Fery merecia tudo isso.

No primeiro round contra Damir Dzumhur, Fery perdeu o primeiro set seguido de uma pausa no segundo antes de voltar. Contra Zizou Bergs na terceira rodada, ele enfrentou uma desvantagem de 4-1 com uma quebra dupla no quarto set, e perdeu novamente por 4-1 no quinto, antes de sobreviver de alguma forma.

Em seguida, pisando na quadra central pela primeira vez contra o ex-top-10 Grigor Dimitrov, da Bulgária, na quarta rodada, Fery se recuperou de um buraco de 2 sets a 1 e de uma quebra no quarto set para reivindicar a vitória no desempate do quinto set.

“Ele se comporta com humildade, mas é um competidor feroz e acredita muito em si mesmo”, disse o técnico masculino de Stanford e ex-jogador do top 60, Paul Goldstein, que voou para a Inglaterra na terça-feira para ver seu ex-jogador competir contra Cobolli.

Enquanto Fery tenta superar Zverev na sexta-feira, a outra semifinal apresenta uma revanche das semifinais de Wimbledon de 2025 entre Djokovic, sete vezes vencedor de Wimbledon, e Sinner, o melhor classificado, que derrotou o sérvio em dois sets em seu caminho para o título. É também o segundo encontro semifinal do Grand Slam em 2026. No Aberto da Austrália de janeiro em quadra dura, Djokovic venceu Sinner, de 24 anos, em cinco sets antes de cair para Carlos Alcaraz, agora lesionado, na final de Melbourne.

Arthur Fery se recupera na vitória nas quartas de final de Wimbledon sobre Flavio Cobolli na quarta-feira.

(Clive Brunskill/Imagens Getty)

Djokovic, 39, entra na partida depois de sobreviver a uma tórrida disputa de cinco sets e mais de 5 horas nas quartas de final contra o número 3 Félix Auger-Aliassime, que terminou poucos minutos antes do jogo das 23h de Wimbledon. Mas o sétimo classificado sérvio tem uma forma de desafiar o Pai Tempo e teve dois dias para recuperar numa superfície onde os pontos são mais curtos e geralmente menos desgastantes para o corpo.

O italiano Sinner, que venceu o Alcaraz na final de Wimbledon do ano passado, foi eficiente, se não no nível que o levou a conquistar cinco títulos consecutivos antes de cair na segunda rodada do Aberto da França. Depois de um susto no primeiro round, o tetracampeão do Grand Slam dominou os adversários com sua melhoria no saque, conquistando 80% dos pontos no primeiro saque. Ele não perdeu nenhum set desde a primeira rodada. Sinner lidera o confronto direto com Djokovic por 6-5.

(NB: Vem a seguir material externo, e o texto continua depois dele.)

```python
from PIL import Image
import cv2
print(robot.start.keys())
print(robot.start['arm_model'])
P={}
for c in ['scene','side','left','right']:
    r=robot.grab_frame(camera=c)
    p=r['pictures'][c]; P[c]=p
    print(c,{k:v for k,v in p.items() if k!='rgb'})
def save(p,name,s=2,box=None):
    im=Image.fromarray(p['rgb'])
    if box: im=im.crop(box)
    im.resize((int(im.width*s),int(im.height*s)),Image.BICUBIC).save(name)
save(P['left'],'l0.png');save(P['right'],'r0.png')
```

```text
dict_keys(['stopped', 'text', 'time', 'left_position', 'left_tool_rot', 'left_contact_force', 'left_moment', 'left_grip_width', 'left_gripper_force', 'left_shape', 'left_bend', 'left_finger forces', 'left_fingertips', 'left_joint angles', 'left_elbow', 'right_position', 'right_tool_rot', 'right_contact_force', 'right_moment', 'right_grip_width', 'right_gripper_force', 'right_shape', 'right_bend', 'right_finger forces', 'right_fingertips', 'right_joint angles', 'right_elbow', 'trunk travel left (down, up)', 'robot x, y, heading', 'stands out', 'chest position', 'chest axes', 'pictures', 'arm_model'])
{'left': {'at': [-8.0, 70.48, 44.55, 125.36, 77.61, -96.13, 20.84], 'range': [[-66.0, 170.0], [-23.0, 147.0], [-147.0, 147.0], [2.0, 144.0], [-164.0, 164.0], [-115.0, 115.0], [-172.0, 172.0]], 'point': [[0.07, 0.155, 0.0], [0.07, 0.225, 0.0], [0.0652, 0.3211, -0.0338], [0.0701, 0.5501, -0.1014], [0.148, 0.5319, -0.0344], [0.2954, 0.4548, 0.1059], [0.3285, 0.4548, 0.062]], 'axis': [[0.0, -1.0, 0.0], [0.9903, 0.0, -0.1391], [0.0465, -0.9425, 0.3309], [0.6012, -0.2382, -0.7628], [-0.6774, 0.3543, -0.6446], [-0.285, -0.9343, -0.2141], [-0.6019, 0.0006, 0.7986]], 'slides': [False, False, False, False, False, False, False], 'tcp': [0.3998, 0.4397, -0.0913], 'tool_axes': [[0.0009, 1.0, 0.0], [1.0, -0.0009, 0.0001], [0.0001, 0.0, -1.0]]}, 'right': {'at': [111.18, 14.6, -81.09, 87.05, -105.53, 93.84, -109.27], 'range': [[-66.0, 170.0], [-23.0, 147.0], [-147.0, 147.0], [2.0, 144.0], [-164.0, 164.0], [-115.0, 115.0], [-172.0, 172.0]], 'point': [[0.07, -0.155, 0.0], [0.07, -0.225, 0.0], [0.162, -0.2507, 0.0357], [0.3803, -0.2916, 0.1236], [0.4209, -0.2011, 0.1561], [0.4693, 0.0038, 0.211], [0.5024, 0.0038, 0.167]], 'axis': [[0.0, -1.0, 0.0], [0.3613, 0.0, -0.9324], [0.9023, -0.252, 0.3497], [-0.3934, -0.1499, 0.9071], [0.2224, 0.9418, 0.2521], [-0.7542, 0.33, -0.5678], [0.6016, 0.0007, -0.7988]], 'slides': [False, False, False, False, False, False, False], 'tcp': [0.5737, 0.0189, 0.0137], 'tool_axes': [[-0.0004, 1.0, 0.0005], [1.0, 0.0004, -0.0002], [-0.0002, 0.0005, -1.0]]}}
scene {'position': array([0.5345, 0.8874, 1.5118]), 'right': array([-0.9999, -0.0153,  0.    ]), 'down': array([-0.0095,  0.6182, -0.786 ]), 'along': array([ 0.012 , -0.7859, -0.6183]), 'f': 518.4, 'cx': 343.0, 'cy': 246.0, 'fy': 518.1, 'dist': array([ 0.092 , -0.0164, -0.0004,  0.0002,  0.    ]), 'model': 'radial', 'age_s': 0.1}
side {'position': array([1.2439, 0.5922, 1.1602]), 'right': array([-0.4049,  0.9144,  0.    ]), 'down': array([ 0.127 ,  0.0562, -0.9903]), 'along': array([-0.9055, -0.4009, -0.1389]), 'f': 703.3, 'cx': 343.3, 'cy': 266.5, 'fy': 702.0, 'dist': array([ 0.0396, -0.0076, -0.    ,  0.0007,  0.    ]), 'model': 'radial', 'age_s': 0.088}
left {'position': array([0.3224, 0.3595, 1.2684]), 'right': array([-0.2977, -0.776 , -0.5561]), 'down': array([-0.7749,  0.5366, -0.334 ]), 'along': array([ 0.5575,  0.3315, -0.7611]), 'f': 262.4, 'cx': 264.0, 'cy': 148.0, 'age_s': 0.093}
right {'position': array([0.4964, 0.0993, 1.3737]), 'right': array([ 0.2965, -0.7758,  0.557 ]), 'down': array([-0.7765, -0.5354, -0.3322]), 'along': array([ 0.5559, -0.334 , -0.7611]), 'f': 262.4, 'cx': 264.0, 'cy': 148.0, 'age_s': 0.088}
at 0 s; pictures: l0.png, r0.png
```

Segundo Eubanks, Djokovic precisa atrapalhar a movimentação de Sinner para quebrar seu ritmo e aproveitar as chances.

“Ele tem que jogar como jogou na Austrália, onde foi apenas agressão”, disse Eubanks.

Para Sinner, ele acrescentou: “Seu saque pode ser uma força neutralizadora para o que Novak tentará fazer”.

No outro extremo da tabela de classificação, a postura de Fery sob pressão e o uso hábil da torcida local serão fundamentais para continuar sua surpreendente campanha contra o alemão Zverev, que ele chamou de “ressurgimento” das últimas cinco partidas. Zverev, 29, busca sua quinta final importante e a primeira em Wimbledon.

“Estou pronto para isso”, disse Fery. “Não tenho nada a perder. Só vou lá e… colocar meu jogo em campo, fazer o que tenho feito, acreditar em mim mesmo. Veremos aonde isso me leva.”

Home nunca esteve tão perto do Tribunal Central. Arthur Fery também nunca esteve tão perto da história do tênis.